Phoenicians Once Sailed from These Shores


Fishermen, shoulders bent,

set sail daily,

carrying baits,

oil lamps, a loaf of bread.

Theirs a biblical patience,

taking them farther

every day,

muscles tight, foreheads furrowing,

awaiting the secular miracle,

their nets deployed

in an ancestral garb,

flutters as a dancer’s veil

enveloping the dense,

sterile Mediterranean waters,

scooping algae, residues, dead fish,

fugitive ripples.

They return home empty-handed,

later every time,

at dawn or dusk,

eyelids lowered,

disappearing under thick eyebrows,

their flattened nets

heavy with absence



First published by Live Encounters Magazine

From The Taste of the Earth (Press 53 2019) 




Blue Heron


An Egyptian sculpture 

lost in the Northern wilderness,

the blue heron stands out

in the whitened landscape,

mimics an ibis’ fixed stare,

studies the frozen creek, 

sensing trembling gills

beneath the transparent sheet.


But why land in my backyard 

I wonder, where no lotus ever grows?

Unless he sees his own ancestral roots 

in my wide-open eyes lined with kohl, 

and knows that water from the Nile

still runs in my veins since birth.


In warmer seasons he has seen me 

feed the silver fish,

tend the vegetable garden,

bend over perennials 

springing stronger each year,

add more seeds, 

making this our home,

where we’ve lived the longest ever.


Today he saw me walk in circles

in the stillness of barren trees 

over crisp snowflakes 

masking all signs of life,

the forget-me-nots throbbing 

under their icy coat, scintillating,


a thousand suns 

opening a dam of flowing memories

on sunnier shores 

promises of blossoms to come

 

until suddenly, as if pulsated by an engine, 

statuesque, the migrant bird deploys gigantic 

wings, disappears through the dead branches.

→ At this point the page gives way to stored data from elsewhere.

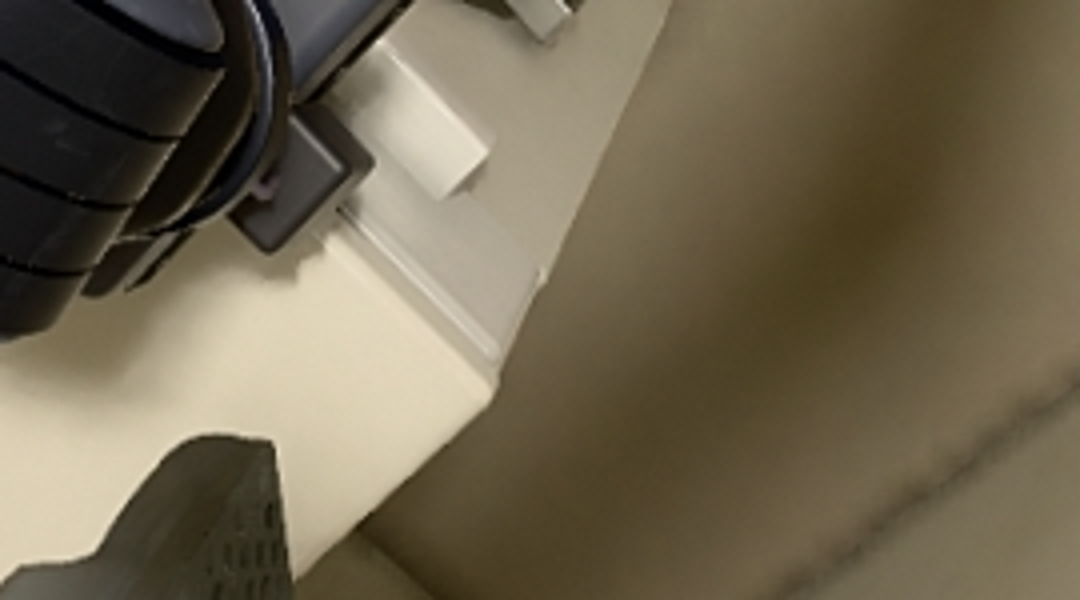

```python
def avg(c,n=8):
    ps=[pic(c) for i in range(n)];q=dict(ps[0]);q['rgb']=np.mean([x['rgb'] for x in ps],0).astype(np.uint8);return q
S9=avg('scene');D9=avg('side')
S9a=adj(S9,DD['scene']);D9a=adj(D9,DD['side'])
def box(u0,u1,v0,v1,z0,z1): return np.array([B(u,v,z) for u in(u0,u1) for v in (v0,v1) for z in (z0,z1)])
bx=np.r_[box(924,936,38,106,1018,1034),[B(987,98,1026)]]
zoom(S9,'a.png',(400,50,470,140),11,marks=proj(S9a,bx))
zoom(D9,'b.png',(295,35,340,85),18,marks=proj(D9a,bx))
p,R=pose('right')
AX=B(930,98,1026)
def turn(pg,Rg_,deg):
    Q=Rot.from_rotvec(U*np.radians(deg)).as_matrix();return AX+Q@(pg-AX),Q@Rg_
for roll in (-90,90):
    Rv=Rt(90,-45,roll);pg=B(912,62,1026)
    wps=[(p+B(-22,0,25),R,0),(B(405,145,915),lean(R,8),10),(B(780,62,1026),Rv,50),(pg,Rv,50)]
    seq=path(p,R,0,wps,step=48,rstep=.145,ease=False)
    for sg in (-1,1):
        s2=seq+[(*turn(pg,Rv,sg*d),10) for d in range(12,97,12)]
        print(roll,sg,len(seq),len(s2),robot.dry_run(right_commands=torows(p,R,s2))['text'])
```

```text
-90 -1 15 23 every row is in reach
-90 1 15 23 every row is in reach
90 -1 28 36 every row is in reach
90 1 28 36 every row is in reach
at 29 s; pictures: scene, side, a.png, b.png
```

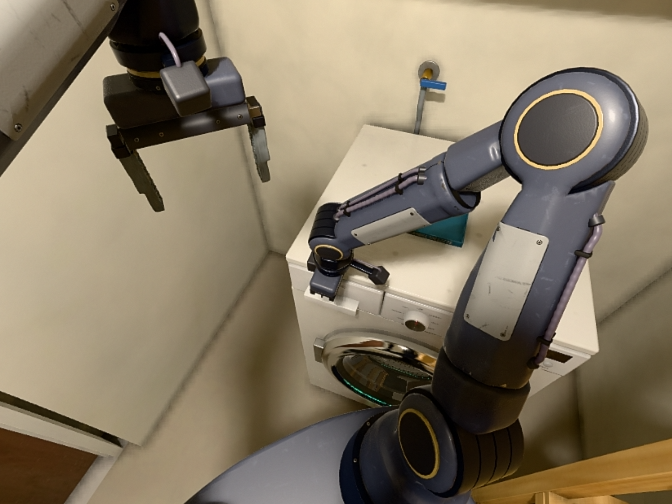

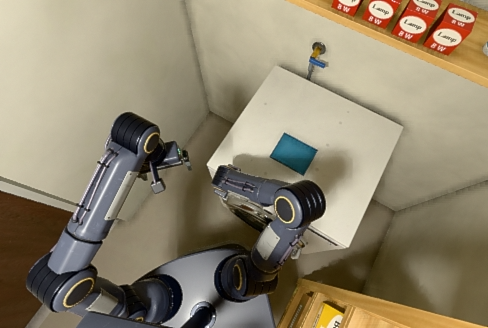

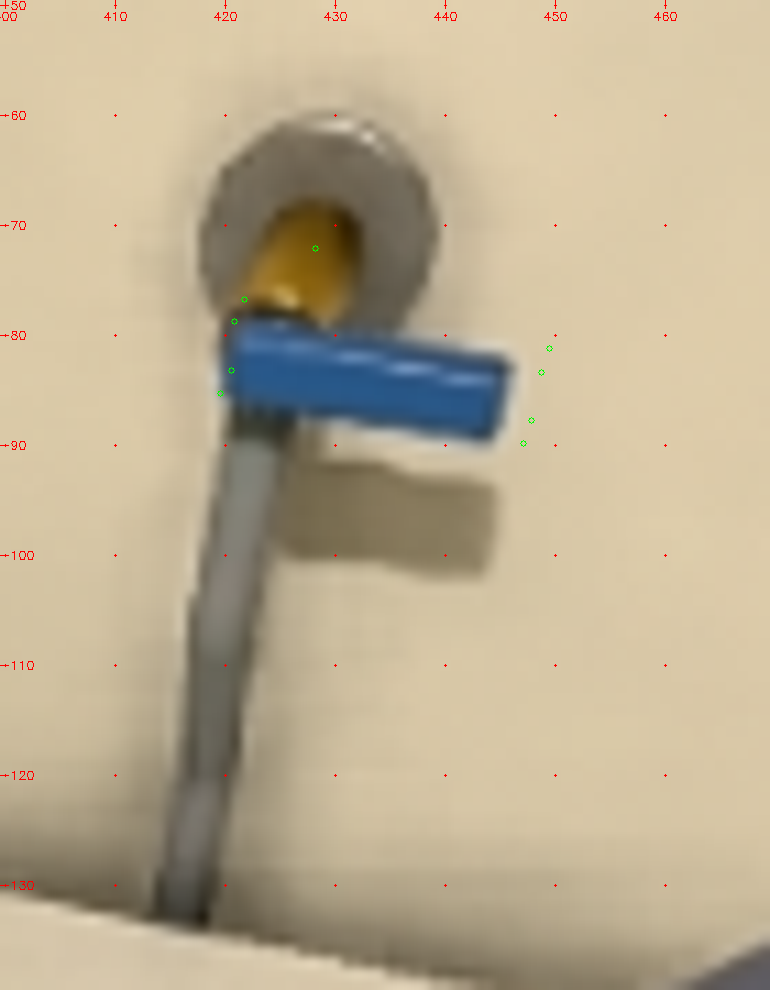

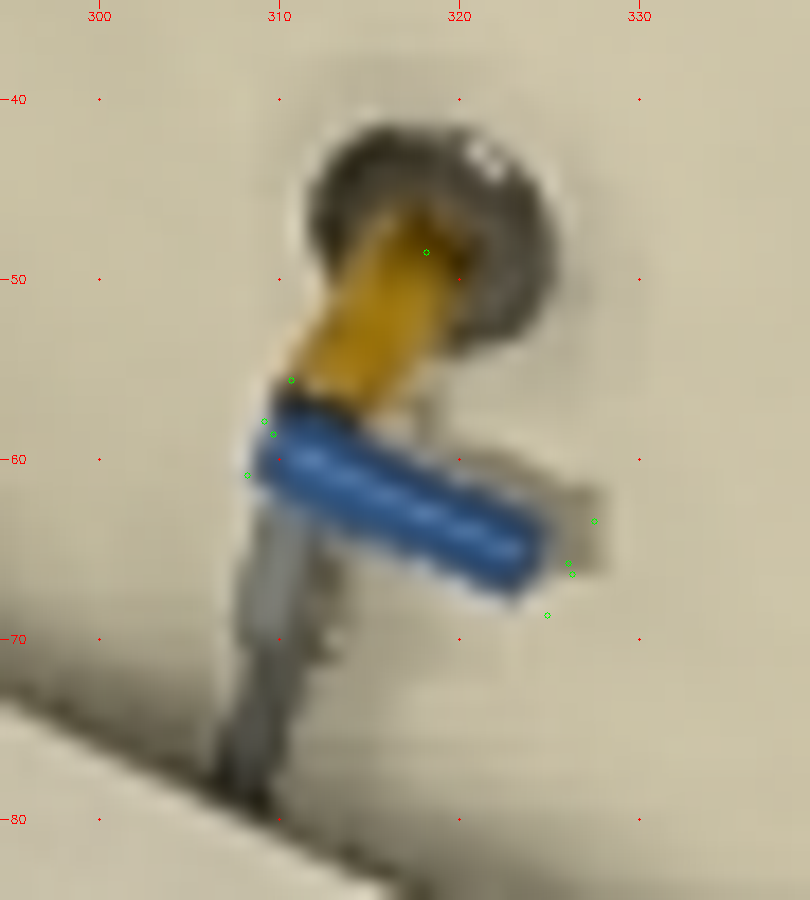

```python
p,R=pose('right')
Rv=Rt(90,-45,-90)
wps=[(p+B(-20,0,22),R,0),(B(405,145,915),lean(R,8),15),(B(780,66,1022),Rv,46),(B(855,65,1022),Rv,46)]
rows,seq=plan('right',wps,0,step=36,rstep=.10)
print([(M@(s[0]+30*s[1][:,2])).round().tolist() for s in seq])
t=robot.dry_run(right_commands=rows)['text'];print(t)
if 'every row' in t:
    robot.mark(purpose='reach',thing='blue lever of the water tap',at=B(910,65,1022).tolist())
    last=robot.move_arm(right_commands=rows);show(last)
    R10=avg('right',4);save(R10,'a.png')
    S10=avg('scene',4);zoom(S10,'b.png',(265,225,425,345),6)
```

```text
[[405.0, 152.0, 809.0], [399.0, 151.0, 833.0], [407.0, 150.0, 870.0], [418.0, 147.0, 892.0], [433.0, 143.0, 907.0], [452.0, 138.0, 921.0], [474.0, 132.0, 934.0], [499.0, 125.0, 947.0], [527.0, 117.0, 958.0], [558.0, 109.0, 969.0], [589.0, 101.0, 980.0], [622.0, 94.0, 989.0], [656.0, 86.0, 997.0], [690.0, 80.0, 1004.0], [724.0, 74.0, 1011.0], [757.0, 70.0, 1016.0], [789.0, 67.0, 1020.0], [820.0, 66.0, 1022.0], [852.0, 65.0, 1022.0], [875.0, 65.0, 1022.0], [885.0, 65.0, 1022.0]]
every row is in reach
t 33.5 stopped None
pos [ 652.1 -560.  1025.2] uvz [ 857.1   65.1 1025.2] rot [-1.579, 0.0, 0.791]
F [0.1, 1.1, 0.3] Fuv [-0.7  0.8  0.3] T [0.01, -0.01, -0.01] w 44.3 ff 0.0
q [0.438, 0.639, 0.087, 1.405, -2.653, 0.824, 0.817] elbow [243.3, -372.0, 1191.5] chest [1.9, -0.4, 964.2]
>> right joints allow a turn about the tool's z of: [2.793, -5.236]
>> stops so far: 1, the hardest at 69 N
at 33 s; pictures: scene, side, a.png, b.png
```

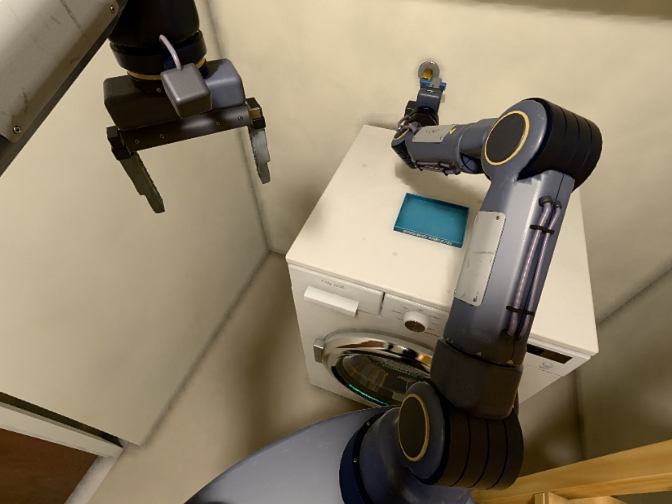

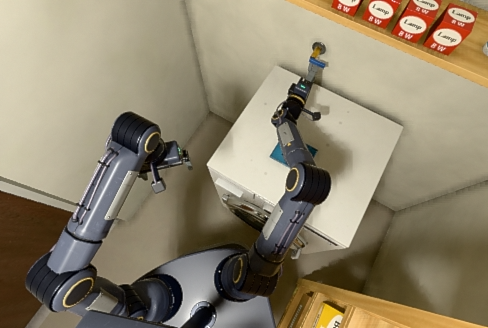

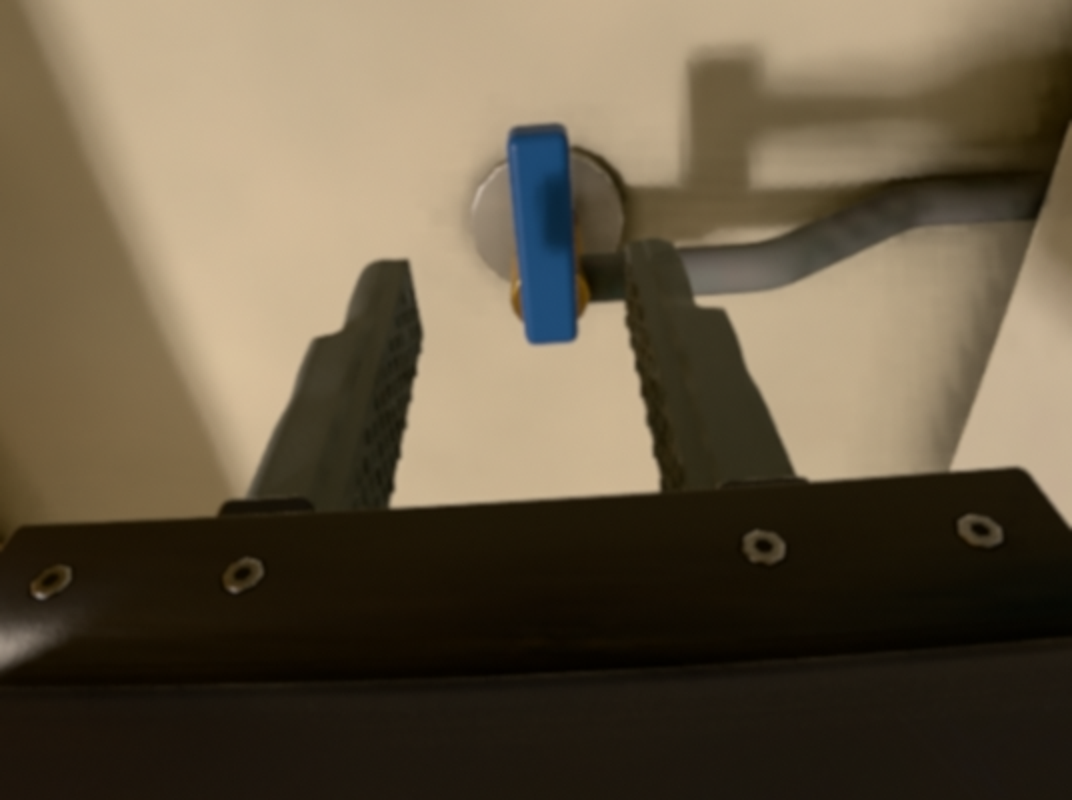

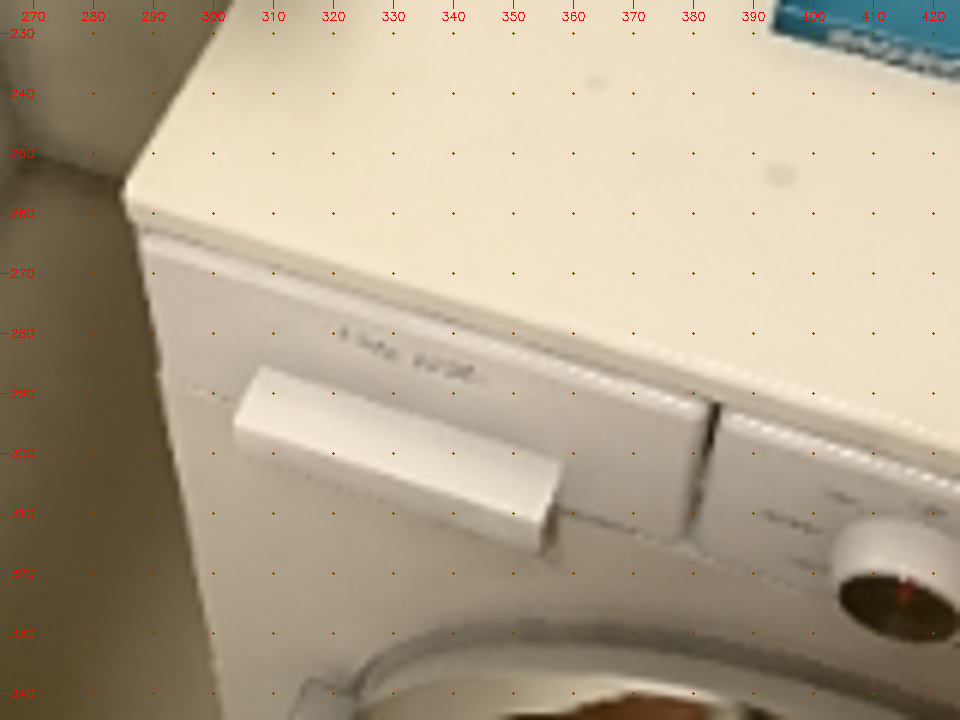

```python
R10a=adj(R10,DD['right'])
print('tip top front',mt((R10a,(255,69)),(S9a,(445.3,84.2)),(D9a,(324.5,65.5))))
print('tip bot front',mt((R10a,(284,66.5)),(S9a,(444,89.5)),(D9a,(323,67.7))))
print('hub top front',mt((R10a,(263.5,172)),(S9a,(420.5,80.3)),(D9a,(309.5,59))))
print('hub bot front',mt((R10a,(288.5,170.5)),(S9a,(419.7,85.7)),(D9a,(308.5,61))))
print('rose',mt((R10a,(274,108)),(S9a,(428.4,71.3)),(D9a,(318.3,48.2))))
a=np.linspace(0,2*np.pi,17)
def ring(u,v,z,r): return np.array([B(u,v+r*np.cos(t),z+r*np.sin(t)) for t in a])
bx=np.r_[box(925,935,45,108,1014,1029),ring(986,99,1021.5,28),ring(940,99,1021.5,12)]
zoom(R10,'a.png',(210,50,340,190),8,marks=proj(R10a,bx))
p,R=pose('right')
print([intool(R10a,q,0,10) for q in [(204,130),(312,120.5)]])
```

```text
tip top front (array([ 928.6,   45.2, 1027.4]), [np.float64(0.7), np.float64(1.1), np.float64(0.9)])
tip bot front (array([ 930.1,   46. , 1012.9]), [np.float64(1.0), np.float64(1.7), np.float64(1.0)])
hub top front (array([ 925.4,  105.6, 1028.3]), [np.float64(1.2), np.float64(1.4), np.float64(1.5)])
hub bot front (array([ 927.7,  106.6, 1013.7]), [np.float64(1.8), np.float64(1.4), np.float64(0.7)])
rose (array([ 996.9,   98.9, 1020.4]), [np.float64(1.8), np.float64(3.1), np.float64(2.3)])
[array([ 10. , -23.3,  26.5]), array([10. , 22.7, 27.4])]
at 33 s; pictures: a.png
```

First published in Come Together: Imagine Peace

From Tea in Heliopolis (Press 53 2013)




Vision


Now a mural,

the page

stretches, calling for paint,

brushes, a ladder.

Words with clipped wings

stumble,

scattered here and there, 

clothes 

thrown in haste 

as you rush

into a lover's arms. 

Two androgynous silhouettes 

engage 

in an elegant tango, 

twist and turn, 

limbs bent in unison. 


Later, when light after light

has been put out, 

when oak branches brush

roofs and windows, filling 

the house with murmurs,

when every sound,

a menace,

you rest in inkwell darkness.

Feathers escape their cotton 

prison, circle 

like maddened fireflies

bonfire sparks, 

you think of midnight rides in a Felukah

along the glistening Nile, 

of the way timid lovers

wrote ephemeral messages, 

with their

lighted cigarettes.


A cloud of down 

fills the room,

schools of flashing fish

slither

on the walls of your waking.

Following a ray of moon,

you yearn 

for a sliver of diamond,  

reach for paper, pen, to keep 

the vision alive,

but it melts into water, vanishes 

as you hold on tight to your 

feather pillow.



First published by Parting Gifts

From Tea in Heliopolis (Press 53 2013)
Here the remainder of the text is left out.